As Pianko illustrates in his study, Kaplan was wary of the “bellicose” nature of state-based nationalisms as they manifested after World War II, and he criticized “the sort of irresponsible and obsolete national sovereignty that modern nations claim for themselves,” going on to argue that this concept of sovereignty “is liable to bring about a catastrophe that will destroy the very foundations of human civilization” (Future of the American Jew, p. 125).  Pianko explains that “Kaplan proposed peoplehood to stand in for nationhood after his initial term became too closely associated with statehood.” (Roads Not Taken, p. 198).

All of which is to say, we should be honest in admitting that none of us have any real idea of what Kaplan would be saying about the current state of affairs in Israel or where he would come down on present-day debates about Zionism. His thinking about issues of Jewish peoplehood and nationalism in general were complex, and one could make a plethora of arguments grounded in Kaplan’s words and deeds.
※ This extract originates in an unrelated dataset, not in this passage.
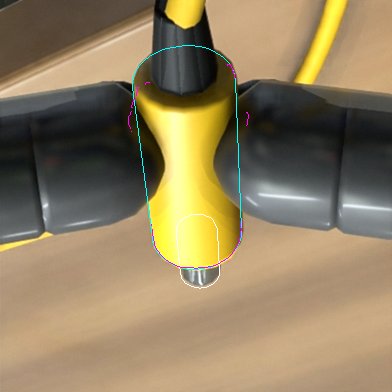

Rather than making speculative claims about “what would Kaplan say?”, those of us who consider ourselves Kaplan’s intellectual heirs (and I consider myself among that group) would better be guided by Kaplan’s ability to interrogate the conformist thought around him, to pose radical questions, and to stay current with the debates roiling his—and our—communities today. Having said that, I will allow myself,  for the sake of argument, to wonder what indeed Kaplan might be  thinking in this moment.
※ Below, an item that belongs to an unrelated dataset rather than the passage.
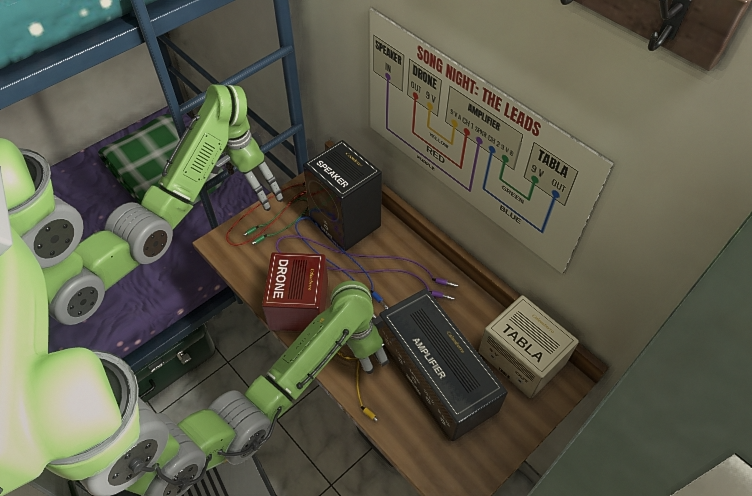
In my imagination, Kaplan would be wrestling with the growing trend of non- and anti-Zionism among many American Jews, especially those of a younger generation, and inquiring into its origins. In the wake of the passage of the Nation-State Law, which formally enshrined Jewish supremacy in Israel as a Basic Law, I can also imagine him questioning whether it is still possible to consider Israel  both a Jewish and a democratic state, or one still capable of reflecting the universal values which he held up as the raison d’être of “ethical nationhood.”

I also imagine Kaplan challenging the reactivity of aspects of anti-Zionist thought, which in many ways is defined by mainstream Zionist assumptions and simply replaces them with their opposite. He would not question the Jewish right to self-determination or the assertion of Jewish peoplehood/nationhood, nor would he tolerate reducing the Zionist project to a maleficent extension of European settler-colonialism. But I do believe he would wrestle seriously with the facts of the ongoing Nakba, the erasure of Palestinian ties to the land and the destruction of Palestinian society and culture which began in 1948 and which continue today, both within the bounds of Israel proper and in Gaza and the West Bank. 
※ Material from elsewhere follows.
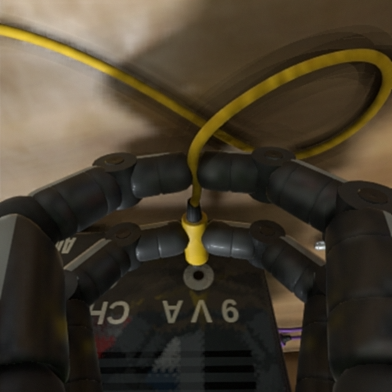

When I articulated the “new mitzvah” of ahavat yoshvei ha’aretz, an obligation to care about and remain engaged with all who dwell in the land of Israel/Palestine, I was doing so from what I consider a Kaplanian perspective. What are the demands of this historical moment in which we Jews find ourselves? What do our values ask of us? How do we follow Kaplan’s early admonition that “if a nation wishes to survive, it must not make survival itself its supreme objective”? In my mind, the radical, visionary Kaplan of the 1930s and ‘40s would not be litigating the past, nor wasting time on the binary of Zionism/anti-Zionism. He would be seeking to provide new answers for all Jews everywhere, and especially in his beloved Israel and his beloved America. He would understand that the simple fact of Jewish and Palestinian existence upon and devotion to the land necessitates new models of confederation and partnership. He would be committed, I have little doubt, to the understanding that in this moment, Jewish and Palestinian liberation are bound up together, and must be striven for together. And we, following in his footsteps, can help cultivate new thinking about how Jewish culture and values can be nurtured in a state where Jews continue to build a home, but which would not be a “Jewish state.” A place where Jews, Palestinians, and all others can live with full dignity, equality, freedom, and security.  

May we who are inspired by Kaplan wrestle together to create new visions and new possibilities, with open hearts and minds, for the sake of all who dwell in Israel/historic Palestine, for Jewish communities around the globe, for all who dwell on Earth.